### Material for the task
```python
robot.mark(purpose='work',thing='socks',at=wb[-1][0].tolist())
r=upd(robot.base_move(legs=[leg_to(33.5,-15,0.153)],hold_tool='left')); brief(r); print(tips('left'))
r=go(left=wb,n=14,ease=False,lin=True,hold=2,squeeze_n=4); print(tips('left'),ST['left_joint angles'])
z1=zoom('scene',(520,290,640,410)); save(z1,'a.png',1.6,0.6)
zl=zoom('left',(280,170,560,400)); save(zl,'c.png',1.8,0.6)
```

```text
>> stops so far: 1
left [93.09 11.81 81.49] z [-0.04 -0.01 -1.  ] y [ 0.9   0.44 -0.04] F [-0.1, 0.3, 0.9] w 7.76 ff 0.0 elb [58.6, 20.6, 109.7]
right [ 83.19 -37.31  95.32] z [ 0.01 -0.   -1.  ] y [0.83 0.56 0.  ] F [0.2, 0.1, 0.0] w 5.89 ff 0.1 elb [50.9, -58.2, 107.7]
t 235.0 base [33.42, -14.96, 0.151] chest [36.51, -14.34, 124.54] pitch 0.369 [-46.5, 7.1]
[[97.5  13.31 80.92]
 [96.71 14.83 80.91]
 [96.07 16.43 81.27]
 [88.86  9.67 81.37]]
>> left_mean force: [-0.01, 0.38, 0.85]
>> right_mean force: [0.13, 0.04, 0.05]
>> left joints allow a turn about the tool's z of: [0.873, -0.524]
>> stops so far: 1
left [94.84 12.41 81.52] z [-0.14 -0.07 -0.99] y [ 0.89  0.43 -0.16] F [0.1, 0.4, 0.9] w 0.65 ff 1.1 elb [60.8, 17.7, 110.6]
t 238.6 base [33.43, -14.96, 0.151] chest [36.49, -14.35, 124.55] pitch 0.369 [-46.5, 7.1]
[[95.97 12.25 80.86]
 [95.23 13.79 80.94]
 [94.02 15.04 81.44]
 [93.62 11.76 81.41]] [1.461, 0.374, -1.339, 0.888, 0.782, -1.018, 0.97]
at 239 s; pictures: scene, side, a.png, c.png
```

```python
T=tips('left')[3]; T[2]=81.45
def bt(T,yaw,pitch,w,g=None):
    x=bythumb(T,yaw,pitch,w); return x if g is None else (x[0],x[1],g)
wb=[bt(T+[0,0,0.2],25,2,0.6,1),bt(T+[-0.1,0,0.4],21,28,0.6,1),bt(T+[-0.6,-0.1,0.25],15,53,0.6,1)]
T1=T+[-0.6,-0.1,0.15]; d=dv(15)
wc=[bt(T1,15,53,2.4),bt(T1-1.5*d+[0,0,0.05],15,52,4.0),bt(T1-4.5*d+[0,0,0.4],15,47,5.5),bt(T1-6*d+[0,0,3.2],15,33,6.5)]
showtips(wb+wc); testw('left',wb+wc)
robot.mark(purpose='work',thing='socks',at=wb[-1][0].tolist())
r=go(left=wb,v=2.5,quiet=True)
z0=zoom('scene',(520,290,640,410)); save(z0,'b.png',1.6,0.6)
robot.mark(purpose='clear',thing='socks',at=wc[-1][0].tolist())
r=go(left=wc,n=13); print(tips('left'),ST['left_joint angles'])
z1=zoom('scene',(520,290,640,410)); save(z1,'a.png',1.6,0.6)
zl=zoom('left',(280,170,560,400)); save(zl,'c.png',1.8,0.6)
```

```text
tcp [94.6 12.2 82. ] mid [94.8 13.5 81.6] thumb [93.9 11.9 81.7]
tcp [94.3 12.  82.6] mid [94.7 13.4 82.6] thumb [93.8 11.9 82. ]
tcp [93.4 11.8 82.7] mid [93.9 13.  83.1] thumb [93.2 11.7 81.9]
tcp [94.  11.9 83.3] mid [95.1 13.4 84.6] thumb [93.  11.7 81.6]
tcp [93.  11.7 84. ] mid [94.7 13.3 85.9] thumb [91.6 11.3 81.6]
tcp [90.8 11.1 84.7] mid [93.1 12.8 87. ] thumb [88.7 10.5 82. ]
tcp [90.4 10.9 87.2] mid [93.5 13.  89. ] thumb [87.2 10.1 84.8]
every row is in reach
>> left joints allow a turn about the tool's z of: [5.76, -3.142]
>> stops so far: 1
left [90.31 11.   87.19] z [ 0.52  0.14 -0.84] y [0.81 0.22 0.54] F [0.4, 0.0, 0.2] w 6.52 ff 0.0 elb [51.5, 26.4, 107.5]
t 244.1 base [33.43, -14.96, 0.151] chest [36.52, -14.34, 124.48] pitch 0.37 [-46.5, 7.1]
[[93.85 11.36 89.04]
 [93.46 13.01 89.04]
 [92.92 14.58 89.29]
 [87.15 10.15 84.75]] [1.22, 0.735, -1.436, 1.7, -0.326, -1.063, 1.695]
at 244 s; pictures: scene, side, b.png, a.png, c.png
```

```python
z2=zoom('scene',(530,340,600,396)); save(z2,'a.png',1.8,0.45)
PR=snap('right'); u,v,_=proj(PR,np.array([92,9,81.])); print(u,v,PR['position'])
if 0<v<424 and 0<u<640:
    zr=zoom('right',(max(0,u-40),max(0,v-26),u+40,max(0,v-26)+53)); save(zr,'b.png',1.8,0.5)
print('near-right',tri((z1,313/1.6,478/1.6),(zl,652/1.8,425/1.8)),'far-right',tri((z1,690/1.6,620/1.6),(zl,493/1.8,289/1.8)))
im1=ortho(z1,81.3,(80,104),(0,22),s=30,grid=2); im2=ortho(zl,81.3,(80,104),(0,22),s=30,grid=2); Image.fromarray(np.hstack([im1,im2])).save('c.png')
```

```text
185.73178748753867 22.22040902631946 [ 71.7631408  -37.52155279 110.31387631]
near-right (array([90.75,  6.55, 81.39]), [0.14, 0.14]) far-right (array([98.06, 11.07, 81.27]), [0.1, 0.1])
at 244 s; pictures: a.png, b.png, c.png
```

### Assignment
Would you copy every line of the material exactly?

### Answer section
```python
robot.mark(purpose='work',thing='socks',at=wb[-1][0].tolist())
r=upd(robot.base_move(legs=[leg_to(33.5,-15,0.153)],hold_tool='left')); brief(r); print(tips('left'))
r=go(left=wb,n=14,ease=False,lin=True,hold=2,squeeze_n=4); print(tips('left'),ST['left_joint angles'])
z1=zoom('scene',(520,290,640,410)); save(z1,'a.png',1.6,0.6)
zl=zoom('left',(280,170,560,400)); save(zl,'c.png',1.8,0.6)
```

```text
>> stops so far: 1
left [93.09 11.81 81.49] z [-0.04 -0.01 -1.  ] y [ 0.9   0.44 -0.04] F [-0.1, 0.3, 0.9] w 7.76 ff 0.0 elb [58.6, 20.6, 109.7]
right [ 83.19 -37.31  95.32] z [ 0.01 -0.   -1.  ] y [0.83 0.56 0.  ] F [0.2, 0.1, 0.0] w 5.89 ff 0.1 elb [50.9, -58.2, 107.7]
t 235.0 base [33.42, -14.96, 0.151] chest [36.51, -14.34, 124.54] pitch 0.369 [-46.5, 7.1]
[[97.5  13.31 80.92]
 [96.71 14.83 80.91]
 [96.07 16.43 81.27]
 [88.86  9.67 81.37]]
>> left_mean force: [-0.01, 0.38, 0.85]
>> right_mean force: [0.13, 0.04, 0.05]
>> left joints allow a turn about the tool's z of: [0.873, -0.524]
>> stops so far: 1
left [94.84 12.41 81.52] z [-0.14 -0.07 -0.99] y [ 0.89  0.43 -0.16] F [0.1, 0.4, 0.9] w 0.65 ff 1.1 elb [60.8, 17.7, 110.6]
t 238.6 base [33.43, -14.96, 0.151] chest [36.49, -14.35, 124.55] pitch 0.369 [-46.5, 7.1]
[[95.97 12.25 80.86]
 [95.23 13.79 80.94]
 [94.02 15.04 81.44]
 [93.62 11.76 81.41]] [1.461, 0.374, -1.339, 0.888, 0.782, -1.018, 0.97]
at 239 s; pictures: scene, side, a.png, c.png
```

```python
T=tips('left')[3]; T[2]=81.45
def bt(T,yaw,pitch,w,g=None):
    x=bythumb(T,yaw,pitch,w); return x if g is None else (x[0],x[1],g)
wb=[bt(T+[0,0,0.2],25,2,0.6,1),bt(T+[-0.1,0,0.4],21,28,0.6,1),bt(T+[-0.6,-0.1,0.25],15,53,0.6,1)]
T1=T+[-0.6,-0.1,0.15]; d=dv(15)
wc=[bt(T1,15,53,2.4),bt(T1-1.5*d+[0,0,0.05],15,52,4.0),bt(T1-4.5*d+[0,0,0.4],15,47,5.5),bt(T1-6*d+[0,0,3.2],15,33,6.5)]
showtips(wb+wc); testw('left',wb+wc)
robot.mark(purpose='work',thing='socks',at=wb[-1][0].tolist())
r=go(left=wb,v=2.5,quiet=True)
z0=zoom('scene',(520,290,640,410)); save(z0,'b.png',1.6,0.6)
robot.mark(purpose='clear',thing='socks',at=wc[-1][0].tolist())
r=go(left=wc,n=13); print(tips('left'),ST['left_joint angles'])
z1=zoom('scene',(520,290,640,410)); save(z1,'a.png',1.6,0.6)
zl=zoom('left',(280,170,560,400)); save(zl,'c.png',1.8,0.6)
```

```text
tcp [94.6 12.2 82. ] mid [94.8 13.5 81.6] thumb [93.9 11.9 81.7]
tcp [94.3 12.  82.6] mid [94.7 13.4 82.6] thumb [93.8 11.9 82. ]
tcp [93.4 11.8 82.7] mid [93.9 13.  83.1] thumb [93.2 11.7 81.9]
tcp [94.  11.9 83.3] mid [95.1 13.4 84.6] thumb [93.  11.7 81.6]
tcp [93.  11.7 84. ] mid [94.7 13.3 85.9] thumb [91.6 11.3 81.6]
tcp [90.8 11.1 84.7] mid [93.1 12.8 87. ] thumb [88.7 10.5 82. ]
tcp [90.4 10.9 87.2] mid [93.5 13.  89. ] thumb [87.2 10.1 84.8]
every row is in reach
>> left joints allow a turn about the tool's z of: [5.76, -3.142]
>> stops so far: 1
left [90.31 11.   87.19] z [ 0.52  0.14 -0.84] y [0.81 0.22 0.54] F [0.4, 0.0, 0.2] w 6.52 ff 0.0 elb [51.5, 26.4, 107.5]
t 244.1 base [33.43, -14.96, 0.151] chest [36.52, -14.34, 124.48] pitch 0.37 [-46.5, 7.1]
[[93.85 11.36 89.04]
 [93.46 13.01 89.04]
 [92.92 14.58 89.29]
 [87.15 10.15 84.75]] [1.22, 0.735, -1.436, 1.7, -0.326, -1.063, 1.695]
at 244 s; pictures: scene, side, b.png, a.png, c.png
```

```python
z2=zoom('scene',(530,340,600,396)); save(z2,'a.png',1.8,0.45)
PR=snap('right'); u,v,_=proj(PR,np.array([92,9,81.])); print(u,v,PR['position'])
if 0<v<424 and 0<u<640:
    zr=zoom('right',(max(0,u-40),max(0,v-26),u+40,max(0,v-26)+53)); save(zr,'b.png',1.8,0.5)
print('near-right',tri((z1,313/1.6,478/1.6),(zl,652/1.8,425/1.8)),'far-right',tri((z1,690/1.6,620/1.6),(zl,493/1.8,289/1.8)))
im1=ortho(z1,81.3,(80,104),(0,22),s=30,grid=2); im2=ortho(zl,81.3,(80,104),(0,22),s=30,grid=2); Image.fromarray(np.hstack([im1,im2])).save('c.png')
```

```text
185.73178748753867 22.22040902631946 [ 71.7631408  -37.52155279 110.31387631]
near-right (array([90.75,  6.55, 81.39]), [0.14, 0.14]) far-right (array([98.06, 11.07, 81.27]), [0.1, 0.1])
at 244 s; pictures: a.png, b.png, c.png
```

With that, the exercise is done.